Par plusieurs factures allant du 5 octobre 2023 au 20 avril 2024, ils ont confié à la société STEPH’ELEC le soin de procéder à l’aménagement électrique du local.
Toutefois, malgré le règlement des factures, les requérants exposent qu’une partie des prestations n’auraient pas été réalisées.
Par constat daté du 19 décembre 2024, les requérants font constater l’ensemble des désordres et non-exécution affectant les locaux.
Par actes en date des 23 janvier et 22 mai 2025, Monsieur [C] [O] et Monsieur [W] [O] ont fait assigner la société STEPH’ELEC et son assureur, la compagnie d’assurances SMABTP aux fins de voir ordonner une expertise judiciaire et de voir condamner les requises in solidum aux entiers dépens et à leur payer la somme de 2.000 euros au titre de l’article 700 du Code de Procédure Civile.
Par conclusions notifiées par Réseau Privé Virtuel des Avocats le 3 septembre 2025, la compagnie d’assurances SMABTP soulève en premier lieu une fin de non-recevoir pour défaut de qualité et d’intérêt à agir de la part des requérants.

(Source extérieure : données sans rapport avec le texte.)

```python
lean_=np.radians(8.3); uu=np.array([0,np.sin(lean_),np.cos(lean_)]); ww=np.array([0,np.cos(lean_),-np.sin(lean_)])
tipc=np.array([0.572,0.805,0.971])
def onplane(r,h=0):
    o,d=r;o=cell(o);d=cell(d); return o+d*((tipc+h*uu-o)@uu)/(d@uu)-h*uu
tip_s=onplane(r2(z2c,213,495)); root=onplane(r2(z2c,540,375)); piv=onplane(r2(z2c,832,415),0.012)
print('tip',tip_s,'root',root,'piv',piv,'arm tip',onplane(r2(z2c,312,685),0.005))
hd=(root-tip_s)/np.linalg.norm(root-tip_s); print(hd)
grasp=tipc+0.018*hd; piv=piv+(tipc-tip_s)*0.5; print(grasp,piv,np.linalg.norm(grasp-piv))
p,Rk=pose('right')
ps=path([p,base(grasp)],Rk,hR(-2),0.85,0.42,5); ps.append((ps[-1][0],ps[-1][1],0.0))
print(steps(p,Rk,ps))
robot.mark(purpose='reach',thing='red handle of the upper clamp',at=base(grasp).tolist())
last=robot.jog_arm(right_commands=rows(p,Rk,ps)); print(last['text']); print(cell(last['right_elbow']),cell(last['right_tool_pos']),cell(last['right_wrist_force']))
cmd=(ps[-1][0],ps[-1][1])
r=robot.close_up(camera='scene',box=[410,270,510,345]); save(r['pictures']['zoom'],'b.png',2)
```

Par suite, elle s’oppose à titre principal à ce que soit ordonnée une expertise et formule à titre subsidiaire les protestations et réserves d’usage.
Par conclusions notifiées par Réseau Privé Virtuel des Avocats le 3 septembre 2025, Monsieur [C] [O] et Monsieur [W] [O] répondent à la compagnie d’assurances SMABTP et maintiennent leur demande d’expertise.
A l’audience du 9 septembre 2025, les parties ont maintenu leurs prétentions contenues dans l’assignation et les conclusions produites.
Pour l’exposé complet des moyens développés, il est renvoyé à l’assignation et conclusions sus-visées en application de l’article 455 du code de procédure civile.
La société STEPH’ELEC, bien que régulièrement assignée n’a pas comparu ni constitué avocat.
La décision a été mise en délibéré au 4 novembre 2025.
MOTIFS DE LA DECISION
L’article 472 du Code de procédure civile dispose que si le défendeur ne comparaît pas, il est néanmoins statué sur le fond. Le juge ne fait droit à la demande que dans la mesure où il l’estime régulière, recevable et bien fondée.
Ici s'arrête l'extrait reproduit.